Enhanced thermoelectric performance in the p-type half-Heusler (Ti/Zr/Hf)CoSb_(0.8)Sn_(0.2) system via phase separation

摘要

A novel approach for optimization of the thermoelectric properties of p-type Heusler compounds with a C1_b structure was investigated. A successful recipe for achieving intrinsic phase separation in the n-type material based on the TiNiSn system is isoelectronic partial substitution of Ti with its heavier homologues Zr and Hf. We applied this concept to the p-type system MCoSb_(0.8)Sn_(0.2) by a systematic investigation of samples with different compositions at the Ti position (M = Ti, Zr, Hf, Ti_(0.5)Zr_(0.5), Zr_(0.5)Hf_(0.5), and Ti_(0.5)Hf_(0.5)). We thus achieved an approximately 40% reduction of the thermal conductivity and a maximum figure of merit ZT of 0.9 at 700 °C. This is a 80% improvement in peak ZT from 0.5 to 0.9 at 700 °C compared to the best published value of an ingot p-type half-Heusler compound. Thus far, comparable good thermoelectric p-type materials of this structure type have only been realized by a nanostructuring process via ball milling of premelted ingot samples followed by a rapid consolidation method, like hot pressing.
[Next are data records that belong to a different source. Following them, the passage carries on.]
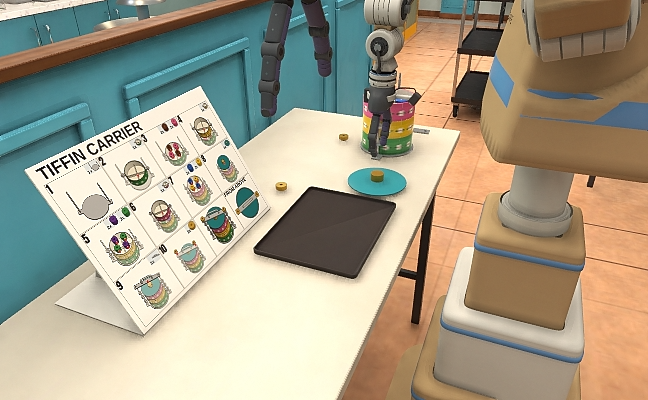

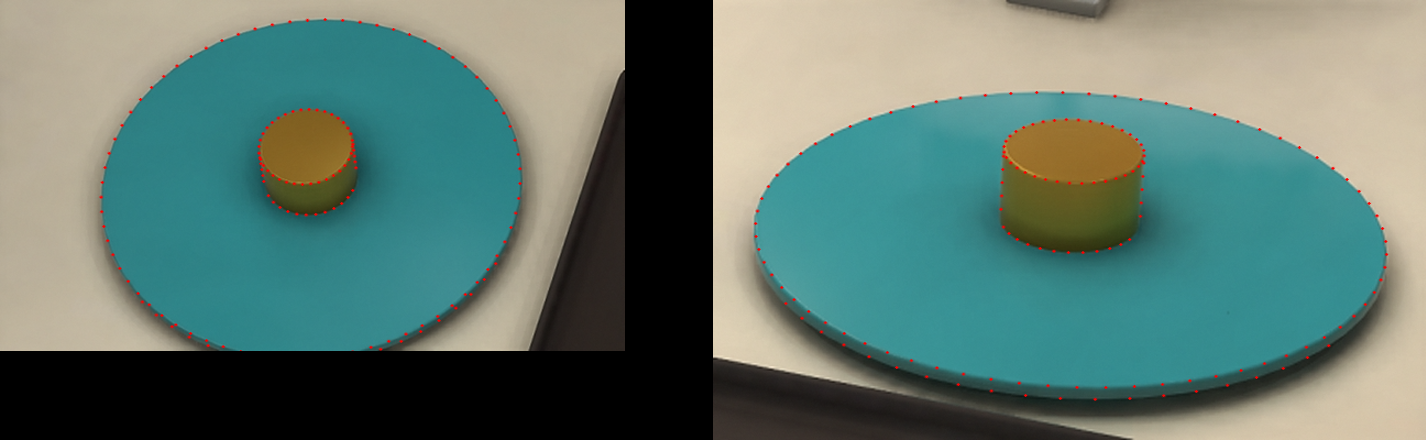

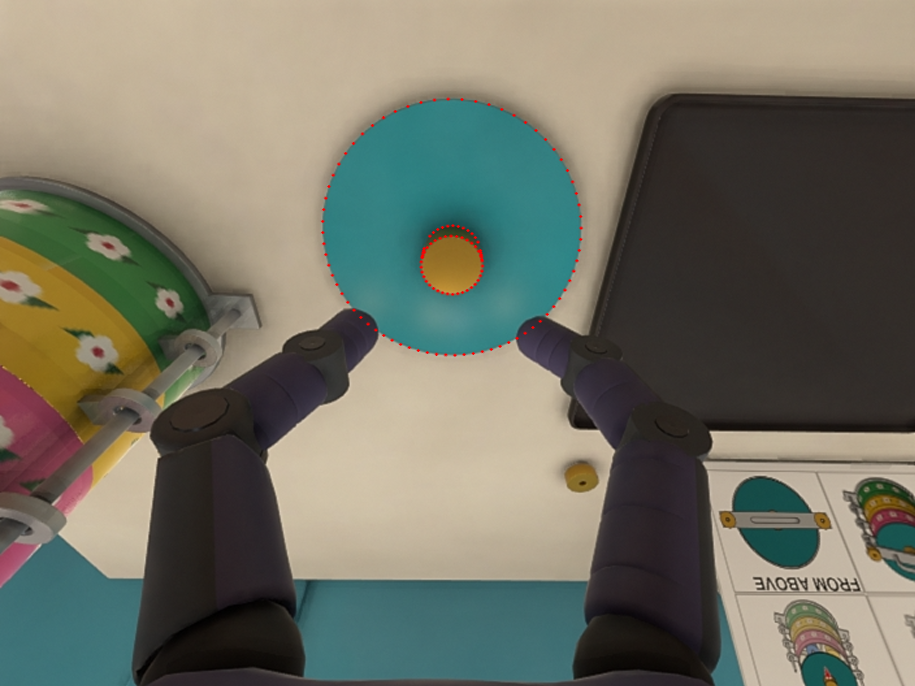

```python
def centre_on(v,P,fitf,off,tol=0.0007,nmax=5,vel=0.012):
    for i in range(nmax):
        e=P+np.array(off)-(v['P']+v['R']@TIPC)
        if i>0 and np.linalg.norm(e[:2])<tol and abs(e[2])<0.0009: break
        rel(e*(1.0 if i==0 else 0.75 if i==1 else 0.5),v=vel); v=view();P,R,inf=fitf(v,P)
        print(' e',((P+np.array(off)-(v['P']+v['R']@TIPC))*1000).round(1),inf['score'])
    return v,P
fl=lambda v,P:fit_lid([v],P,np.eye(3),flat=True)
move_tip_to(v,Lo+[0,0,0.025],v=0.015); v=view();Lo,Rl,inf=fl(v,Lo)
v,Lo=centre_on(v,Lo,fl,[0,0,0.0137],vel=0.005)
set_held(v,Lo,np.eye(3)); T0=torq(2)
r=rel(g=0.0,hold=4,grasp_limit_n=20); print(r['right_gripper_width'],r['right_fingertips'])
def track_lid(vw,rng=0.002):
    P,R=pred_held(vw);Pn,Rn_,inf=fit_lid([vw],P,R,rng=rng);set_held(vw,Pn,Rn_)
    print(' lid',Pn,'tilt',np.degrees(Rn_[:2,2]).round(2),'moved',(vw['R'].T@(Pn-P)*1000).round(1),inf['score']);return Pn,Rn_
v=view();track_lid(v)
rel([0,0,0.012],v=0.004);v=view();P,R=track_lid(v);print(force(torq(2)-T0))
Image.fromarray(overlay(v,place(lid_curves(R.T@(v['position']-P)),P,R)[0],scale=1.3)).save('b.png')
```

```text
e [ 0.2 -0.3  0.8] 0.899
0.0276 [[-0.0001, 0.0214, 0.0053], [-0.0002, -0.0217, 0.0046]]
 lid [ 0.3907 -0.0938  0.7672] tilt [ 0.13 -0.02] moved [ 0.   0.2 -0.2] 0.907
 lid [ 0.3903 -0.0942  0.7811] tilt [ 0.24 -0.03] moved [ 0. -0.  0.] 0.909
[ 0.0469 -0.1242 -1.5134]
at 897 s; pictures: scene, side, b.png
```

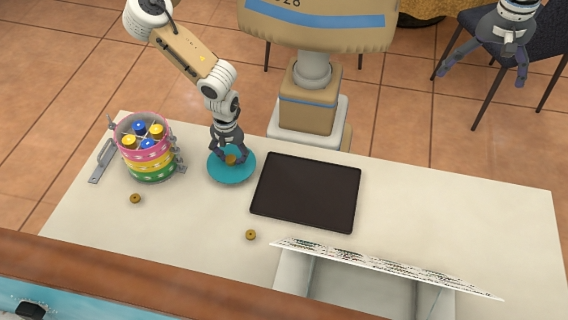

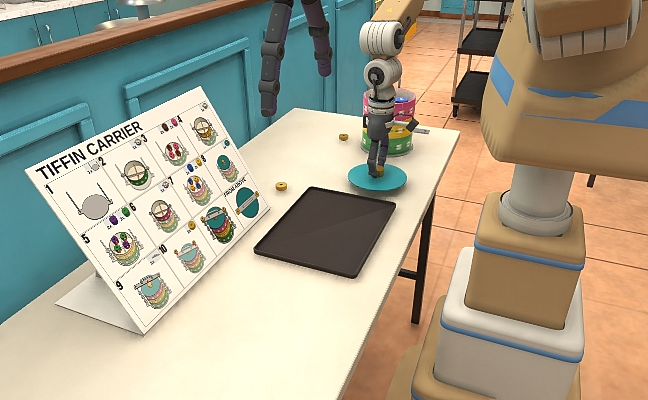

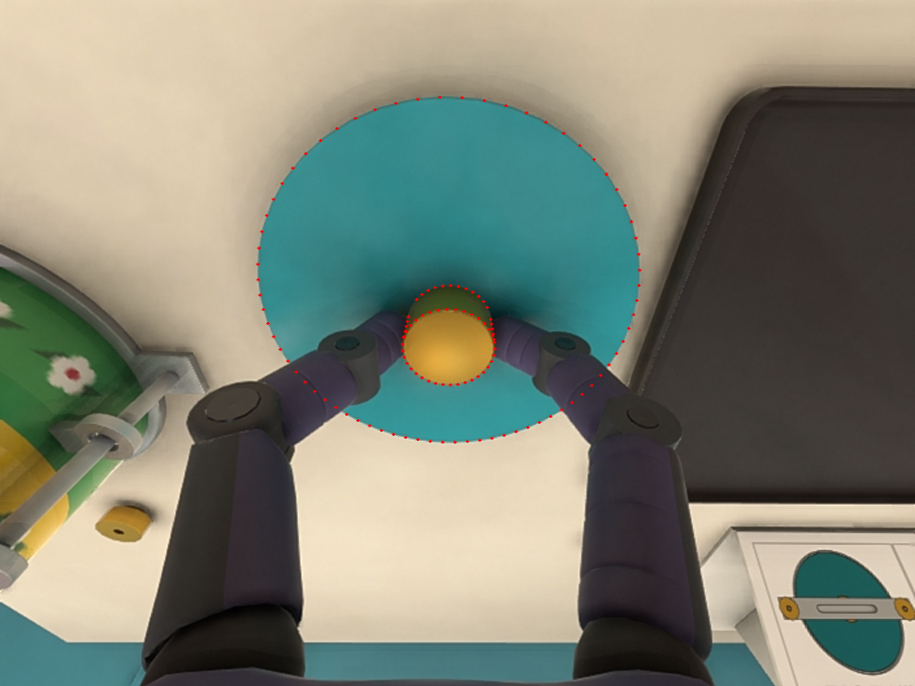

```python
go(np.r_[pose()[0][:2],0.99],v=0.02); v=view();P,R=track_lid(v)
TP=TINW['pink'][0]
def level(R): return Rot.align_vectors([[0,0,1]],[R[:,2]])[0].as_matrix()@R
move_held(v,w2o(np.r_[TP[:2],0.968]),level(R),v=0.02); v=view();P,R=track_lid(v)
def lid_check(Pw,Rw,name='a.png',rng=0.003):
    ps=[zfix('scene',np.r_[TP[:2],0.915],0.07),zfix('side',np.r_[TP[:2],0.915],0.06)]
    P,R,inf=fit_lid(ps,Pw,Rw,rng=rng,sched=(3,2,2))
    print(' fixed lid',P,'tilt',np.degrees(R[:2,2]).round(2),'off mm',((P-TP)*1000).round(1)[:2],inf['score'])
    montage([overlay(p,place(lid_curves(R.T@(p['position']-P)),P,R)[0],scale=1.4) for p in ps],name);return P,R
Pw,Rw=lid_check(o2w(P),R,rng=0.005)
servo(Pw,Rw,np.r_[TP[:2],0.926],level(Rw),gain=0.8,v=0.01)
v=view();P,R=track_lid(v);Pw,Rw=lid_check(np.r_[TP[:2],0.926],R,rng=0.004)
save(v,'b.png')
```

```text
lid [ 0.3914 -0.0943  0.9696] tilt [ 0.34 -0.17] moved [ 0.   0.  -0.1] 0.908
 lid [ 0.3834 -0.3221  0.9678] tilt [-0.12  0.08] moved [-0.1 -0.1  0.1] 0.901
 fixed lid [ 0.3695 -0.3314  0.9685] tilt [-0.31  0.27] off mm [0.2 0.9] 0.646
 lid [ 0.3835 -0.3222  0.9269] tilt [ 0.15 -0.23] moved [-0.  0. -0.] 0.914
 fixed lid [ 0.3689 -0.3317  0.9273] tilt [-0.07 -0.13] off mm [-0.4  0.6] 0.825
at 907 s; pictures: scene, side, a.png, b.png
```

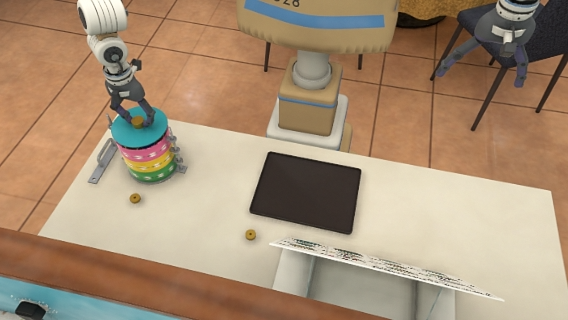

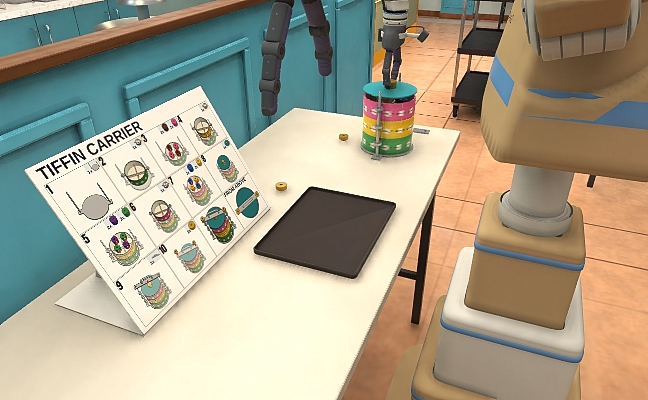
The herein-presented simple arc-melting fabrication method reduces the fabrication time as compared to this multi-step nanostructuring process. The high mechanical stability of the Heusler compounds is favorable for the construction of thermoelectric modules. The Vickers hardness values are close to those of the n-type material, leading to good co-processability of both materials.